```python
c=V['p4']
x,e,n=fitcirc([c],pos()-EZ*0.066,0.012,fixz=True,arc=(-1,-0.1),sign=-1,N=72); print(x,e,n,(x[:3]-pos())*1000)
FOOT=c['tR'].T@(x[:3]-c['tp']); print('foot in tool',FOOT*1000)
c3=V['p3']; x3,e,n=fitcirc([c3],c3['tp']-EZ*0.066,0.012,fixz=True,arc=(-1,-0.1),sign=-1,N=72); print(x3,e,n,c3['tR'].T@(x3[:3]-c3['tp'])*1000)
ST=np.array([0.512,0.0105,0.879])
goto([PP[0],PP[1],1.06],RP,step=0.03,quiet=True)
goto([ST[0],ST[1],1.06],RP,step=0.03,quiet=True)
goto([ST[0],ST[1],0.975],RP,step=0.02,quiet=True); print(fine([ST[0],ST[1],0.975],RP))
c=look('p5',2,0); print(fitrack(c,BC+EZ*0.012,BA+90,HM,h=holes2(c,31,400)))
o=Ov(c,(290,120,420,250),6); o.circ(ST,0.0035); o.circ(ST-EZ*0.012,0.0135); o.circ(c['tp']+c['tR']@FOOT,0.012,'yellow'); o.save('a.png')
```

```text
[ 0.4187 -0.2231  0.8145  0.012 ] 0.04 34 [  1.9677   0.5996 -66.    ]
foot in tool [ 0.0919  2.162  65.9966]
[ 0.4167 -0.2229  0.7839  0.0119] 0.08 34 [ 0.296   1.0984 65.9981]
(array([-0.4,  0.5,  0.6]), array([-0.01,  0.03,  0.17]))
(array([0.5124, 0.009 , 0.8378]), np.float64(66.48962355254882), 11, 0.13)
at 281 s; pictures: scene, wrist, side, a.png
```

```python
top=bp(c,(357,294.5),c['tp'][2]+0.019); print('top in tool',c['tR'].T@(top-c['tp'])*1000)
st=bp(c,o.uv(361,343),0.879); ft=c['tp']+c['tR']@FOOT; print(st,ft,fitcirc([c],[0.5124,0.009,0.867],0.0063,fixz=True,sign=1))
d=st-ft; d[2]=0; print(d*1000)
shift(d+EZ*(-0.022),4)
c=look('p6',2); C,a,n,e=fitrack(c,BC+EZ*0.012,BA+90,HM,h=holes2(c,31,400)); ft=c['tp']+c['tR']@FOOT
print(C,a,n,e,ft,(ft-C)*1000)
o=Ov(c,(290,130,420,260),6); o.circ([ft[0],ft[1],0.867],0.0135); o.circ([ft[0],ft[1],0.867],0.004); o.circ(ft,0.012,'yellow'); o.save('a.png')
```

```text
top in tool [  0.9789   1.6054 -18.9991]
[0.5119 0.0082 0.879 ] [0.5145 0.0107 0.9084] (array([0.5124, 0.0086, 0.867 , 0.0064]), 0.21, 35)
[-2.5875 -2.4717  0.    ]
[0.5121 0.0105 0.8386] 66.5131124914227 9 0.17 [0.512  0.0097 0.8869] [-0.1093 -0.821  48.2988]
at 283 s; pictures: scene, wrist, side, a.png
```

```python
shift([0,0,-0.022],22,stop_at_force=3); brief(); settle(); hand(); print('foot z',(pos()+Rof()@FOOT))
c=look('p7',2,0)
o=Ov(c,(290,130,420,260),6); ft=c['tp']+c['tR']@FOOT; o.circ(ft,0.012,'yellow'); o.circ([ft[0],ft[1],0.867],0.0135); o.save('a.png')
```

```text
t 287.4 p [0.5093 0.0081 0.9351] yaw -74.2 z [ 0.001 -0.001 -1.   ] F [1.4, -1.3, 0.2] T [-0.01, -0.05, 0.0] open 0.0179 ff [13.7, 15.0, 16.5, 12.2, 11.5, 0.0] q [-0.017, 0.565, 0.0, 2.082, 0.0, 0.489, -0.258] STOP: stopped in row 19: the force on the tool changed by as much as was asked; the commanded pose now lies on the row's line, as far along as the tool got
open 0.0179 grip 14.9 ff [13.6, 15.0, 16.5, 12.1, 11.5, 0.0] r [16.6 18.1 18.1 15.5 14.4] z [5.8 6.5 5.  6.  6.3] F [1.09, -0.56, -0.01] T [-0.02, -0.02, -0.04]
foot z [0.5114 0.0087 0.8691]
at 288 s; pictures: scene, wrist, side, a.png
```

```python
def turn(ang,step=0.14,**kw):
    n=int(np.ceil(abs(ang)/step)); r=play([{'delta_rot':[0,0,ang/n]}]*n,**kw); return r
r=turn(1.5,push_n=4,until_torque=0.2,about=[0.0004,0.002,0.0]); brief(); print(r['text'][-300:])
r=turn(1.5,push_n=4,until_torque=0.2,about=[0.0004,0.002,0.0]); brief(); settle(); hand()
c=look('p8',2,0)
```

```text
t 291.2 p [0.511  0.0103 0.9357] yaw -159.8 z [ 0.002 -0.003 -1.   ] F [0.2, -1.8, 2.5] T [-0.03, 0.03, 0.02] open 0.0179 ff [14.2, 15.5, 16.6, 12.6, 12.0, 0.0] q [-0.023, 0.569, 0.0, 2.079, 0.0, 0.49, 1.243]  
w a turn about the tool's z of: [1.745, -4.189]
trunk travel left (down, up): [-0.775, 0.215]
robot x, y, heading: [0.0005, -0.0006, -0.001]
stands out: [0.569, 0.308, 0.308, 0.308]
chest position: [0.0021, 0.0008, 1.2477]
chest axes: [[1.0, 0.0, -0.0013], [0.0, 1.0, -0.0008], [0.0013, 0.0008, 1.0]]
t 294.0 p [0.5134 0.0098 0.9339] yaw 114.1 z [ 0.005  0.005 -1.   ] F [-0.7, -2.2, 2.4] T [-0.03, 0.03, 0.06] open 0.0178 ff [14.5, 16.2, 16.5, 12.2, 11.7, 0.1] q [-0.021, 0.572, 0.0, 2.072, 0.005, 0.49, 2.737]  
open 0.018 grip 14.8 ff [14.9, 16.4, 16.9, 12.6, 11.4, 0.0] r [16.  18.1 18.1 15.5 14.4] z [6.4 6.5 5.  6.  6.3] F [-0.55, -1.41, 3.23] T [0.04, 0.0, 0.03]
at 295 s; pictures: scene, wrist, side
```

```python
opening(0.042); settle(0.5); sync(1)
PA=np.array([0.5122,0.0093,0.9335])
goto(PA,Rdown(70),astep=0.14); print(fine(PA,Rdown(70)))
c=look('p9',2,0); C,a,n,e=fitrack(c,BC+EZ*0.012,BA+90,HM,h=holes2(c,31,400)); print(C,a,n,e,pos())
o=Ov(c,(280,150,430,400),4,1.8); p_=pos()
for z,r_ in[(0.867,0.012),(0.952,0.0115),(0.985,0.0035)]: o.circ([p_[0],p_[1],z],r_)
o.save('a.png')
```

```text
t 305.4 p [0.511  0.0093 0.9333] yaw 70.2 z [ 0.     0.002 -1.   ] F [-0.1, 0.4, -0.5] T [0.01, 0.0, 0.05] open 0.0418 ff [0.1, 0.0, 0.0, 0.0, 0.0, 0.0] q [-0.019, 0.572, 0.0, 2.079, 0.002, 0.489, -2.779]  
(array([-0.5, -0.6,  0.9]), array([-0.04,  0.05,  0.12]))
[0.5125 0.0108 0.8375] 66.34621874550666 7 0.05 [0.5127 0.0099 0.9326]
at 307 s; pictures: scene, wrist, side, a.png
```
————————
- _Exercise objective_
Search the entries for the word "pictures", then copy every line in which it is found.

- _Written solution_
at 281 s; pictures: scene, wrist, side, a.png
at 283 s; pictures: scene, wrist, side, a.png
at 288 s; pictures: scene, wrist, side, a.png
at 295 s; pictures: scene, wrist, side
at 307 s; pictures: scene, wrist, side, a.png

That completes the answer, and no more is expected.